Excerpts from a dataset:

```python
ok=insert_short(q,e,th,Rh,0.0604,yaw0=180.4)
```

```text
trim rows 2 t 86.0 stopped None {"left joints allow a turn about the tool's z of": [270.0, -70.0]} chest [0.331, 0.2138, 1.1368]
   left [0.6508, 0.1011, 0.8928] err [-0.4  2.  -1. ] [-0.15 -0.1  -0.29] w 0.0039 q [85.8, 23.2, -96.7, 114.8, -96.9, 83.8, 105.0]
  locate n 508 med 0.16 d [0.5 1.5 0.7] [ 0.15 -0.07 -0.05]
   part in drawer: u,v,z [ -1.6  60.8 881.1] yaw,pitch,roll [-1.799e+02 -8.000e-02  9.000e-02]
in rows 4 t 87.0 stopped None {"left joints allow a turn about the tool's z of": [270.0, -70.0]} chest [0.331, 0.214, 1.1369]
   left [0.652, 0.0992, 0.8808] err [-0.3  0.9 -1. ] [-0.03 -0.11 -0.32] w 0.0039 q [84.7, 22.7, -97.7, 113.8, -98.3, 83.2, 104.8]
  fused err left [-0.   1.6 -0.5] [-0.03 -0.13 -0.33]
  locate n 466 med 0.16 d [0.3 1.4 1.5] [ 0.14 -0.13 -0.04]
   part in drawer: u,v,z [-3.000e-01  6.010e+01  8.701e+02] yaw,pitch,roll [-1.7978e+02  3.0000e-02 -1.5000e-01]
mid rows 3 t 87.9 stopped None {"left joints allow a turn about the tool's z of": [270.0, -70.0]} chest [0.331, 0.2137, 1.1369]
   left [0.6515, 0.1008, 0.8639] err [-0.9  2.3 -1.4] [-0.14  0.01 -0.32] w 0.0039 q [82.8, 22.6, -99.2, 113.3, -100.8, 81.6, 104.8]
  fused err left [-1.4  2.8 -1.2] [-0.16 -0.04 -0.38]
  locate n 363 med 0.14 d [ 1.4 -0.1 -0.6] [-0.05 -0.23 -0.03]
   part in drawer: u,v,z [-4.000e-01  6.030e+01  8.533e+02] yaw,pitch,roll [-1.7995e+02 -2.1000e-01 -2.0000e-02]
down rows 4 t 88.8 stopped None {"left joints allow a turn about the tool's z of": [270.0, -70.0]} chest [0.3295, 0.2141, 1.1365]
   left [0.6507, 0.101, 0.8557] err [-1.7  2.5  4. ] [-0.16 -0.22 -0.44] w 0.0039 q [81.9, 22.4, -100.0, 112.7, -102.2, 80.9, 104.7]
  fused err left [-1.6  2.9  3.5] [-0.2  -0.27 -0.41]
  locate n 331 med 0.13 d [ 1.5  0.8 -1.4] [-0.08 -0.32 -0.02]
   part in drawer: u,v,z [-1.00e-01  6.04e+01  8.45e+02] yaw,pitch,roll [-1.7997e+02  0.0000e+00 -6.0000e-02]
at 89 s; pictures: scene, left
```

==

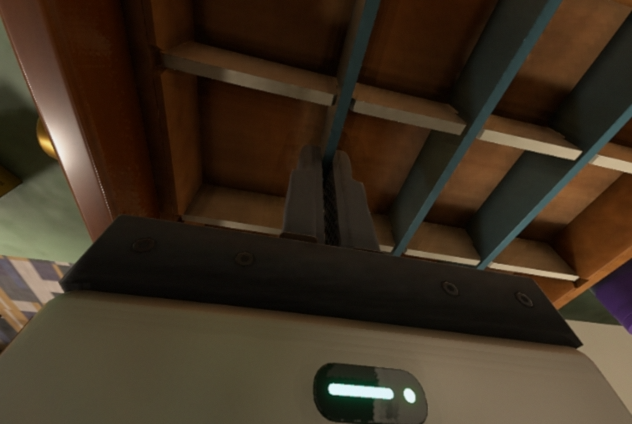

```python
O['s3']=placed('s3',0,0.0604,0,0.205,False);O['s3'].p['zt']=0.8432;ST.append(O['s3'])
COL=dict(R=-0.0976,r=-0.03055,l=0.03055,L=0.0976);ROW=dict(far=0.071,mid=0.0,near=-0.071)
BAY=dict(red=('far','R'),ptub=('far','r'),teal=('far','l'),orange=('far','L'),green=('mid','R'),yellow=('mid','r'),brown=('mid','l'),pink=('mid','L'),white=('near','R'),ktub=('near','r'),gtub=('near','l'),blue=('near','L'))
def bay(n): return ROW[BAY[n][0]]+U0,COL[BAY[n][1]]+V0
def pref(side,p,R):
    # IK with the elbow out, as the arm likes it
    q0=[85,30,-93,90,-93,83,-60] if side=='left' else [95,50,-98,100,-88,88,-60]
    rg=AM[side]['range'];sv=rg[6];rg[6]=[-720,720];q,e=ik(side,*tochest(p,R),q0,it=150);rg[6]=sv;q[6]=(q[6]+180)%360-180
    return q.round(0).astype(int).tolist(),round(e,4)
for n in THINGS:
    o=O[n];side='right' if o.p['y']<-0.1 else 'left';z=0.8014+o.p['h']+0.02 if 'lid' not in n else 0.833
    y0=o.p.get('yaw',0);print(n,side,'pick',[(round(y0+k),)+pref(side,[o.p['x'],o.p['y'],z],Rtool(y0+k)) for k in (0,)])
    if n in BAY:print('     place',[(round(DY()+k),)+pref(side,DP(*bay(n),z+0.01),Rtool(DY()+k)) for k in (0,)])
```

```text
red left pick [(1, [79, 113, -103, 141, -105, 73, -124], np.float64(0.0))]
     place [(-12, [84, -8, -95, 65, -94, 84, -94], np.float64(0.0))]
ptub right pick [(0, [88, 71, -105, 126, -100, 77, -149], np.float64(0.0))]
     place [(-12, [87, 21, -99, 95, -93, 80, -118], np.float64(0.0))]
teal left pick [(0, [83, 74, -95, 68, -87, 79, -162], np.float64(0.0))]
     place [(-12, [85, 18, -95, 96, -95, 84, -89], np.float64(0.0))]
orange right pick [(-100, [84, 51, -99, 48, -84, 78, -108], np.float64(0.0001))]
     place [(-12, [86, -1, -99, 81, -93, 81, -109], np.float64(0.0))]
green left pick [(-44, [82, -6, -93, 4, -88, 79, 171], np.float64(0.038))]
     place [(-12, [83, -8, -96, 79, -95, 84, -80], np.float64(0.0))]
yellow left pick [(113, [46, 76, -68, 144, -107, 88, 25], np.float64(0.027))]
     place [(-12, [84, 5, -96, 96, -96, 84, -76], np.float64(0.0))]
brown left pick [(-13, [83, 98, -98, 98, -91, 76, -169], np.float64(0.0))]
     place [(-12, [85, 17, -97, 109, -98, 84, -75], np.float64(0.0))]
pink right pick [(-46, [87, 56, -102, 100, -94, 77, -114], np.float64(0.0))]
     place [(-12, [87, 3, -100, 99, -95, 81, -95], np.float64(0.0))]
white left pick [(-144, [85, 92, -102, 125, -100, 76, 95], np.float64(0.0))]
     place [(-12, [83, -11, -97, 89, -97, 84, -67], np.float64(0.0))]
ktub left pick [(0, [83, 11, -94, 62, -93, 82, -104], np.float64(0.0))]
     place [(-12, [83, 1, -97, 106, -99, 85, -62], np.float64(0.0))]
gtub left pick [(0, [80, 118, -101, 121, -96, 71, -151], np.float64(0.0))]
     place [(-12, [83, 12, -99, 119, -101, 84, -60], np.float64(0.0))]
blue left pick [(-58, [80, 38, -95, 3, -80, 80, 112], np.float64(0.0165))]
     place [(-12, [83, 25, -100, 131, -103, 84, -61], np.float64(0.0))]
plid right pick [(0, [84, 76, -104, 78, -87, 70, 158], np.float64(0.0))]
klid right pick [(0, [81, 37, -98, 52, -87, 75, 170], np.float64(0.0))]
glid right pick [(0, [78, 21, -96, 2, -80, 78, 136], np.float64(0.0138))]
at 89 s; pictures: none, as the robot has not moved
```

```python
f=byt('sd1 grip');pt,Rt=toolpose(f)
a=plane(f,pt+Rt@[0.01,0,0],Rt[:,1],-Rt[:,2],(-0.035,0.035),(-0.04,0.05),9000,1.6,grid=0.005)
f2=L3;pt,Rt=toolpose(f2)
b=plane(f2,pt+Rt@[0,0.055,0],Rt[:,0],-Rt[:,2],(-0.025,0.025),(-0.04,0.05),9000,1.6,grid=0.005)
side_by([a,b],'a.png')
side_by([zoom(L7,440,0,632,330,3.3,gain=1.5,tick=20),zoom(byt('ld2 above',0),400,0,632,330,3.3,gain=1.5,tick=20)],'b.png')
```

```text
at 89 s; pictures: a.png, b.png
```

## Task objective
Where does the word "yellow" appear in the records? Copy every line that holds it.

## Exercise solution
BAY=dict(red=('far','R'),ptub=('far','r'),teal=('far','l'),orange=('far','L'),green=('mid','R'),yellow=('mid','r'),brown=('mid','l'),pink=('mid','L'),white=('near','R'),ktub=('near','r'),gtub=('near','l'),blue=('near','L'))
yellow left pick [(113, [46, 76, -68, 144, -107, 88, 25], np.float64(0.027))]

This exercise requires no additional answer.